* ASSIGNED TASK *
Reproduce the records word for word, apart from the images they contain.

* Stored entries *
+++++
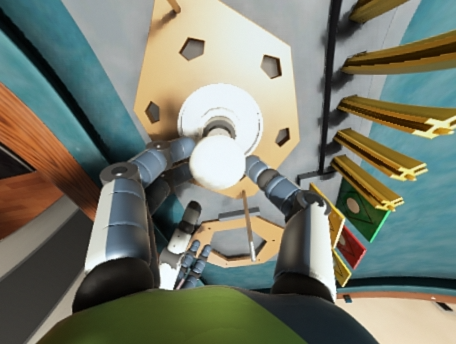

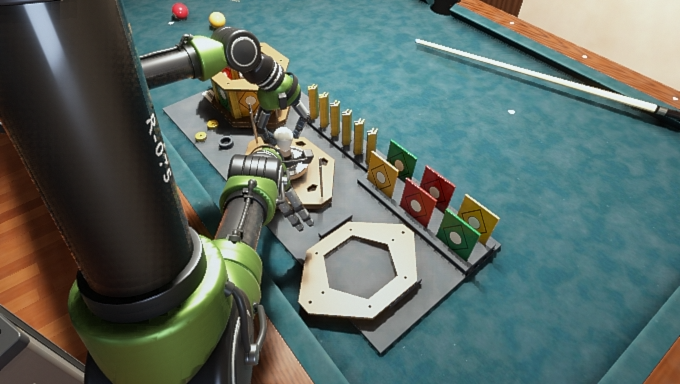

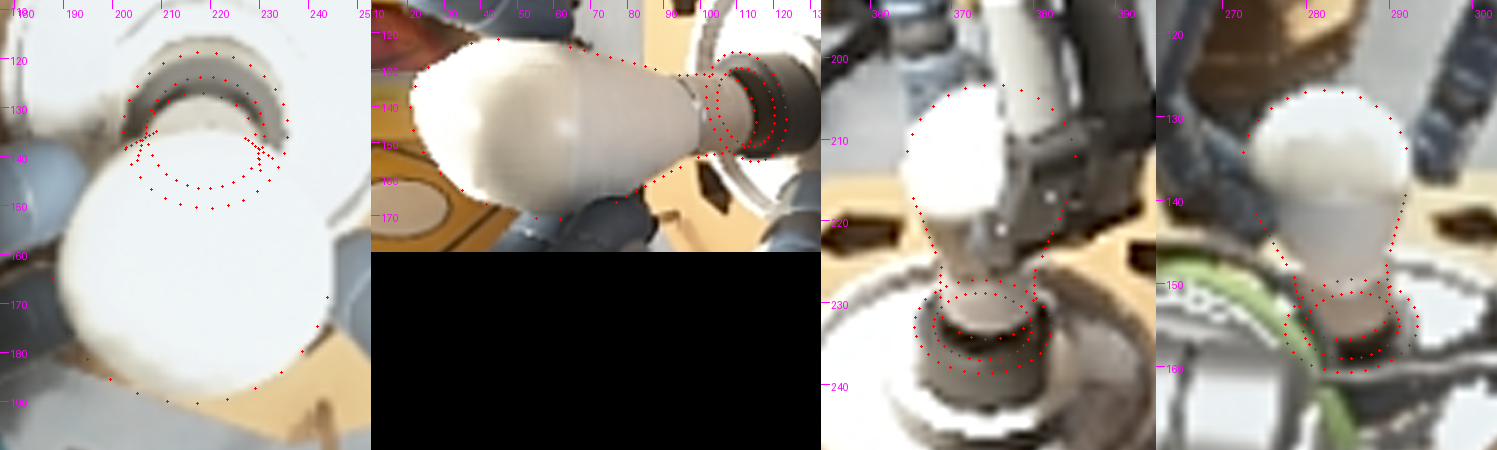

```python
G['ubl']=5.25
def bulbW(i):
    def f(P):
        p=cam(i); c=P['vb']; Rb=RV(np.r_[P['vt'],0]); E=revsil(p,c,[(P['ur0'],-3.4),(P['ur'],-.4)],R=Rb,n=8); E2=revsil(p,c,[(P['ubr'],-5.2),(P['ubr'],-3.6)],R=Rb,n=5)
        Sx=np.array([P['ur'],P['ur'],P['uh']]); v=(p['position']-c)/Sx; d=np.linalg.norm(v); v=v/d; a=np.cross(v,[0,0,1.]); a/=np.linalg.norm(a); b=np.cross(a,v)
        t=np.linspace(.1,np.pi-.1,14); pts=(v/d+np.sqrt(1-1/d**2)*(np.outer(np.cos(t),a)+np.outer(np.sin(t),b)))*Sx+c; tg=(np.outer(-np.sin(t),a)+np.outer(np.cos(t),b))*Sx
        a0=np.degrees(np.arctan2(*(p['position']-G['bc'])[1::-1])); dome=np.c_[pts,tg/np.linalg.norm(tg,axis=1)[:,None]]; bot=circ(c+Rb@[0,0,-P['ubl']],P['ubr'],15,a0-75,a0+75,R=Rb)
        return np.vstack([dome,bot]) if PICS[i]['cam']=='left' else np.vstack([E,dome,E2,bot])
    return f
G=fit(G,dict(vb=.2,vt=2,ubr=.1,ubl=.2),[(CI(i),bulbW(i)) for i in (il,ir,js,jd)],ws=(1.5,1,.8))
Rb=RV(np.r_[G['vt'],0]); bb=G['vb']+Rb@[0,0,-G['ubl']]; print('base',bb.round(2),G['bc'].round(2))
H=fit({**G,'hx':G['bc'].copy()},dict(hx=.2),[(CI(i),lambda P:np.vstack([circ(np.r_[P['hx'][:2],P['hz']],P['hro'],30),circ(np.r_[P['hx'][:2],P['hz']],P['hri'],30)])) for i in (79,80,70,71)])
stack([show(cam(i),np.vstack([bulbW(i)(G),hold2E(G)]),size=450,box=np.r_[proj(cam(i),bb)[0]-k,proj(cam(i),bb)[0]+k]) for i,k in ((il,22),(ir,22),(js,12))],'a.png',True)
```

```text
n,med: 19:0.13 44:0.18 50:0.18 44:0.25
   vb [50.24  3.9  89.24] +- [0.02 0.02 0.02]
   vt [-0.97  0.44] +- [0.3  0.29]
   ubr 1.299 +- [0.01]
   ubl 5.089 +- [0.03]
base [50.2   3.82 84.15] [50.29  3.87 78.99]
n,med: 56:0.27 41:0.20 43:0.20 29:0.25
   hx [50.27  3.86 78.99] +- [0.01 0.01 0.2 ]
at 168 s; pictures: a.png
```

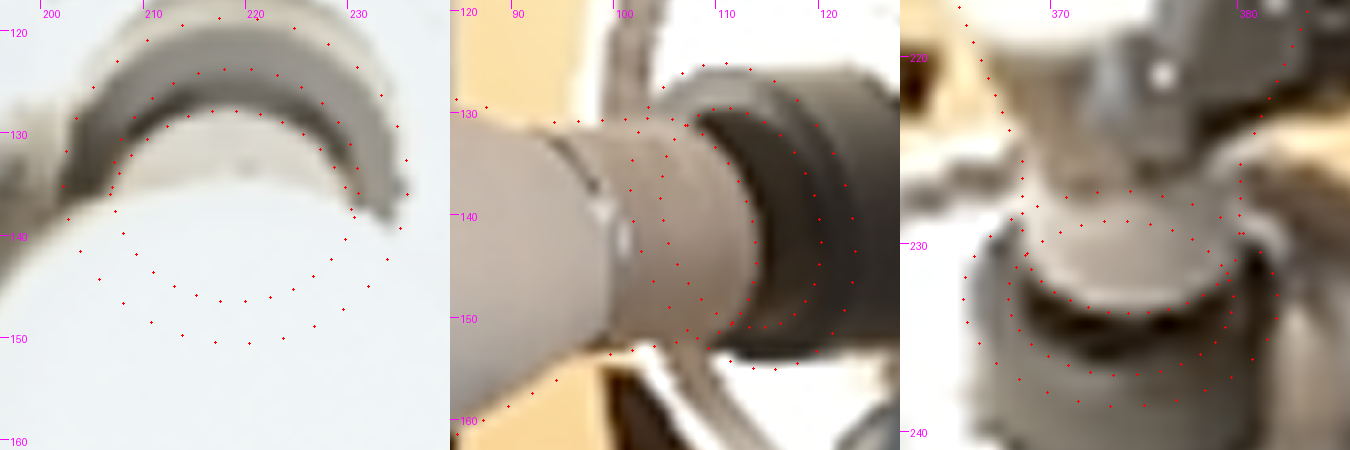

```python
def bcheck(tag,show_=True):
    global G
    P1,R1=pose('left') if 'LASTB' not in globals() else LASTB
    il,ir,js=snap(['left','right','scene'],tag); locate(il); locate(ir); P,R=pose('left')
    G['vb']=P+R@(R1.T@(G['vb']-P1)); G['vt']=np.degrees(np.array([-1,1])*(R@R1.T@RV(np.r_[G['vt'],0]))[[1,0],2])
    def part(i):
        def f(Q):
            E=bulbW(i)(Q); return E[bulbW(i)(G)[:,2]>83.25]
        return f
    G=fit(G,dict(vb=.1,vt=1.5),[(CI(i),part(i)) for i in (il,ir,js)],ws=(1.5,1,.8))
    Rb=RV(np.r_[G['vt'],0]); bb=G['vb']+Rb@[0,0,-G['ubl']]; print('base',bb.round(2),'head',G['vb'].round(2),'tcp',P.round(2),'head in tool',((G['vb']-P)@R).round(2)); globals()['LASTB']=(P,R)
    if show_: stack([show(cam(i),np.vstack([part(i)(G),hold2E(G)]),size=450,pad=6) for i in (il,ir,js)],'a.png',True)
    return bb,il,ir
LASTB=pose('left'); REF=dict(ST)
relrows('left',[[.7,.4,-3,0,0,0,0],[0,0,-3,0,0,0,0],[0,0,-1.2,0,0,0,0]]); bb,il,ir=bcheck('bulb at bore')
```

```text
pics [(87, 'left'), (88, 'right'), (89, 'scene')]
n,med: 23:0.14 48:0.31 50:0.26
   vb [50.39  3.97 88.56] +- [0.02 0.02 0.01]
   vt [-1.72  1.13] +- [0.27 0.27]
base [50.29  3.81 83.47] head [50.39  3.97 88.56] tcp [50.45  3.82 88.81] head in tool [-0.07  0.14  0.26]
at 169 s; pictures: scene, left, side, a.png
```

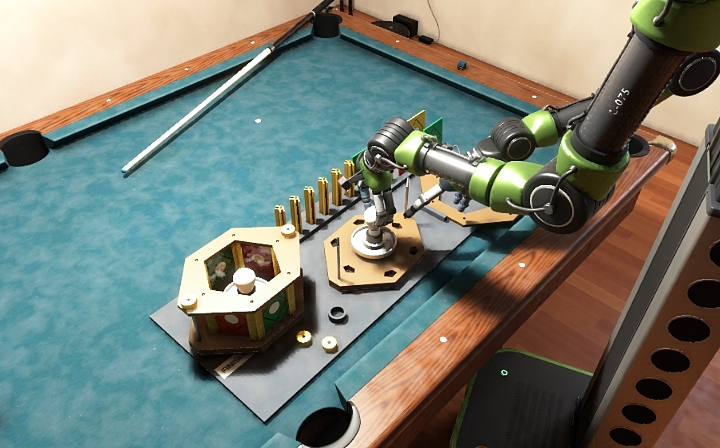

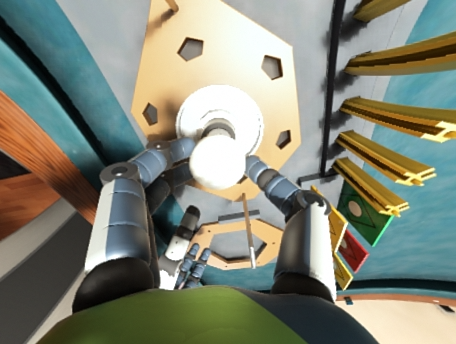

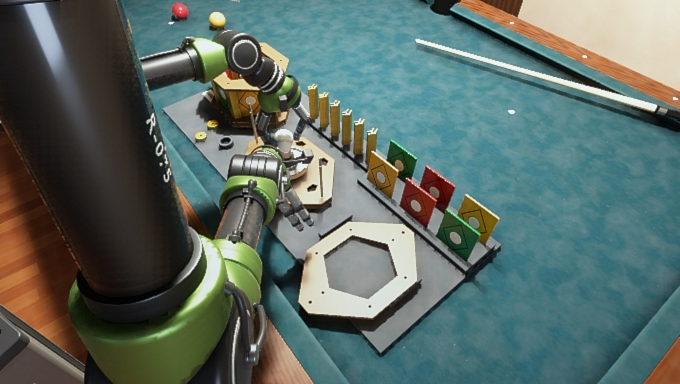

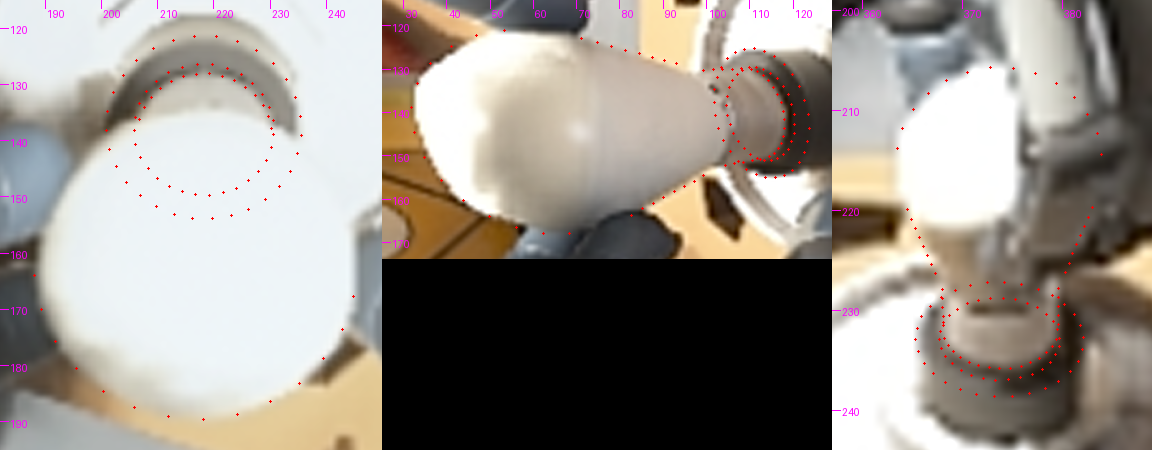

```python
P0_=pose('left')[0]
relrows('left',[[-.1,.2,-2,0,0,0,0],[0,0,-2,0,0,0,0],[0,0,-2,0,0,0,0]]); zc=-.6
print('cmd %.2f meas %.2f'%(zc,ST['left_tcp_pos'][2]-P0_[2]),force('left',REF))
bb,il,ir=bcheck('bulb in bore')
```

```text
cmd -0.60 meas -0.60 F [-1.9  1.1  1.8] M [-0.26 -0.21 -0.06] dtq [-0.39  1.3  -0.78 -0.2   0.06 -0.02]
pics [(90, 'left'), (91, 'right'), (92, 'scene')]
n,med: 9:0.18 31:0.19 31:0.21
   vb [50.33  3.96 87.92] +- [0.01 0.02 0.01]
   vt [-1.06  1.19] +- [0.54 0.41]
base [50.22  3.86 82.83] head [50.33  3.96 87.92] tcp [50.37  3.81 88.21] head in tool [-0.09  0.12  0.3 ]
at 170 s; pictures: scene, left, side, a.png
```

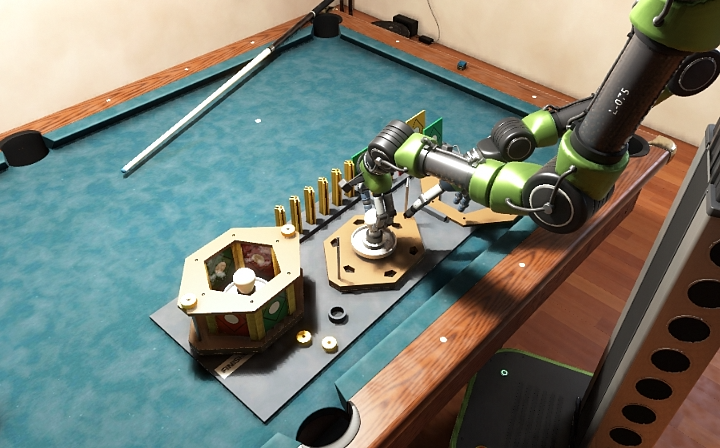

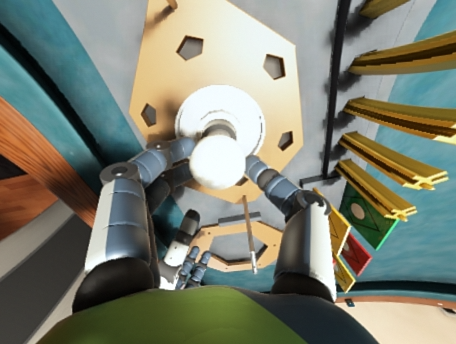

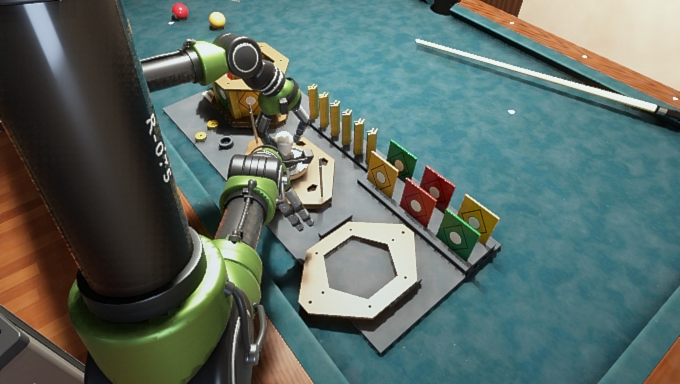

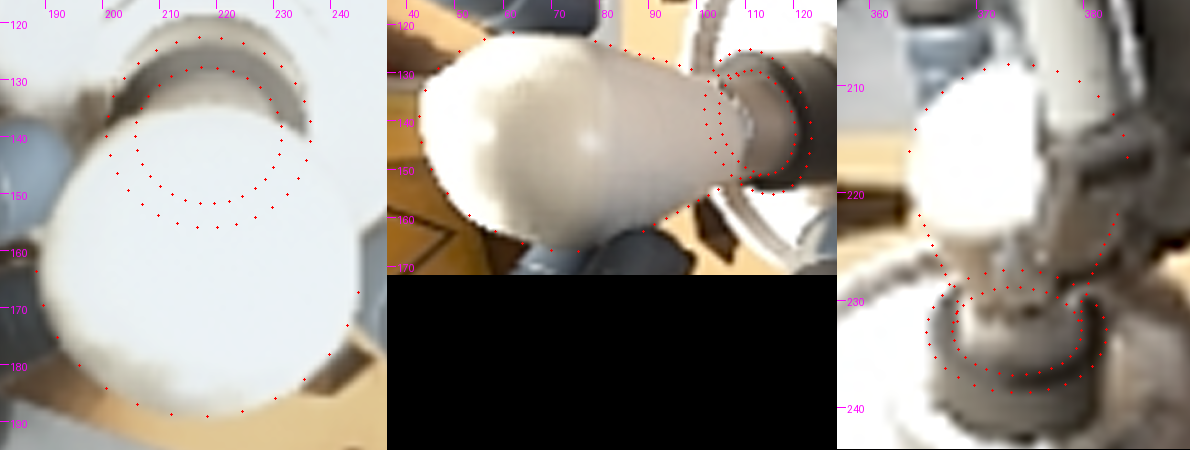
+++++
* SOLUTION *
```python
G['ubl']=5.25
def bulbW(i):
    def f(P):
        p=cam(i); c=P['vb']; Rb=RV(np.r_[P['vt'],0]); E=revsil(p,c,[(P['ur0'],-3.4),(P['ur'],-.4)],R=Rb,n=8); E2=revsil(p,c,[(P['ubr'],-5.2),(P['ubr'],-3.6)],R=Rb,n=5)
        Sx=np.array([P['ur'],P['ur'],P['uh']]); v=(p['position']-c)/Sx; d=np.linalg.norm(v); v=v/d; a=np.cross(v,[0,0,1.]); a/=np.linalg.norm(a); b=np.cross(a,v)
        t=np.linspace(.1,np.pi-.1,14); pts=(v/d+np.sqrt(1-1/d**2)*(np.outer(np.cos(t),a)+np.outer(np.sin(t),b)))*Sx+c; tg=(np.outer(-np.sin(t),a)+np.outer(np.cos(t),b))*Sx
        a0=np.degrees(np.arctan2(*(p['position']-G['bc'])[1::-1])); dome=np.c_[pts,tg/np.linalg.norm(tg,axis=1)[:,None]]; bot=circ(c+Rb@[0,0,-P['ubl']],P['ubr'],15,a0-75,a0+75,R=Rb)
        return np.vstack([dome,bot]) if PICS[i]['cam']=='left' else np.vstack([E,dome,E2,bot])
    return f
G=fit(G,dict(vb=.2,vt=2,ubr=.1,ubl=.2),[(CI(i),bulbW(i)) for i in (il,ir,js,jd)],ws=(1.5,1,.8))
Rb=RV(np.r_[G['vt'],0]); bb=G['vb']+Rb@[0,0,-G['ubl']]; print('base',bb.round(2),G['bc'].round(2))
H=fit({**G,'hx':G['bc'].copy()},dict(hx=.2),[(CI(i),lambda P:np.vstack([circ(np.r_[P['hx'][:2],P['hz']],P['hro'],30),circ(np.r_[P['hx'][:2],P['hz']],P['hri'],30)])) for i in (79,80,70,71)])
stack([show(cam(i),np.vstack([bulbW(i)(G),hold2E(G)]),size=450,box=np.r_[proj(cam(i),bb)[0]-k,proj(cam(i),bb)[0]+k]) for i,k in ((il,22),(ir,22),(js,12))],'a.png',True)
```

```text
n,med: 19:0.13 44:0.18 50:0.18 44:0.25
   vb [50.24  3.9  89.24] +- [0.02 0.02 0.02]
   vt [-0.97  0.44] +- [0.3  0.29]
   ubr 1.299 +- [0.01]
   ubl 5.089 +- [0.03]
base [50.2   3.82 84.15] [50.29  3.87 78.99]
n,med: 56:0.27 41:0.20 43:0.20 29:0.25
   hx [50.27  3.86 78.99] +- [0.01 0.01 0.2 ]
at 168 s; pictures: a.png
```


```python
def bcheck(tag,show_=True):
    global G
    P1,R1=pose('left') if 'LASTB' not in globals() else LASTB
    il,ir,js=snap(['left','right','scene'],tag); locate(il); locate(ir); P,R=pose('left')
    G['vb']=P+R@(R1.T@(G['vb']-P1)); G['vt']=np.degrees(np.array([-1,1])*(R@R1.T@RV(np.r_[G['vt'],0]))[[1,0],2])
    def part(i):
        def f(Q):
            E=bulbW(i)(Q); return E[bulbW(i)(G)[:,2]>83.25]
        return f
    G=fit(G,dict(vb=.1,vt=1.5),[(CI(i),part(i)) for i in (il,ir,js)],ws=(1.5,1,.8))
    Rb=RV(np.r_[G['vt'],0]); bb=G['vb']+Rb@[0,0,-G['ubl']]; print('base',bb.round(2),'head',G['vb'].round(2),'tcp',P.round(2),'head in tool',((G['vb']-P)@R).round(2)); globals()['LASTB']=(P,R)
    if show_: stack([show(cam(i),np.vstack([part(i)(G),hold2E(G)]),size=450,pad=6) for i in (il,ir,js)],'a.png',True)
    return bb,il,ir
LASTB=pose('left'); REF=dict(ST)
relrows('left',[[.7,.4,-3,0,0,0,0],[0,0,-3,0,0,0,0],[0,0,-1.2,0,0,0,0]]); bb,il,ir=bcheck('bulb at bore')
```

```text
pics [(87, 'left'), (88, 'right'), (89, 'scene')]
n,med: 23:0.14 48:0.31 50:0.26
   vb [50.39  3.97 88.56] +- [0.02 0.02 0.01]
   vt [-1.72  1.13] +- [0.27 0.27]
base [50.29  3.81 83.47] head [50.39  3.97 88.56] tcp [50.45  3.82 88.81] head in tool [-0.07  0.14  0.26]
at 169 s; pictures: scene, left, side, a.png
```





```python
P0_=pose('left')[0]
relrows('left',[[-.1,.2,-2,0,0,0,0],[0,0,-2,0,0,0,0],[0,0,-2,0,0,0,0]]); zc=-.6
print('cmd %.2f meas %.2f'%(zc,ST['left_tcp_pos'][2]-P0_[2]),force('left',REF))
bb,il,ir=bcheck('bulb in bore')
```

```text
cmd -0.60 meas -0.60 F [-1.9  1.1  1.8] M [-0.26 -0.21 -0.06] dtq [-0.39  1.3  -0.78 -0.2   0.06 -0.02]
pics [(90, 'left'), (91, 'right'), (92, 'scene')]
n,med: 9:0.18 31:0.19 31:0.21
   vb [50.33  3.96 87.92] +- [0.01 0.02 0.01]
   vt [-1.06  1.19] +- [0.54 0.41]
base [50.22  3.86 82.83] head [50.33  3.96 87.92] tcp [50.37  3.81 88.21] head in tool [-0.09  0.12  0.3 ]
at 170 s; pictures: scene, left, side, a.png
```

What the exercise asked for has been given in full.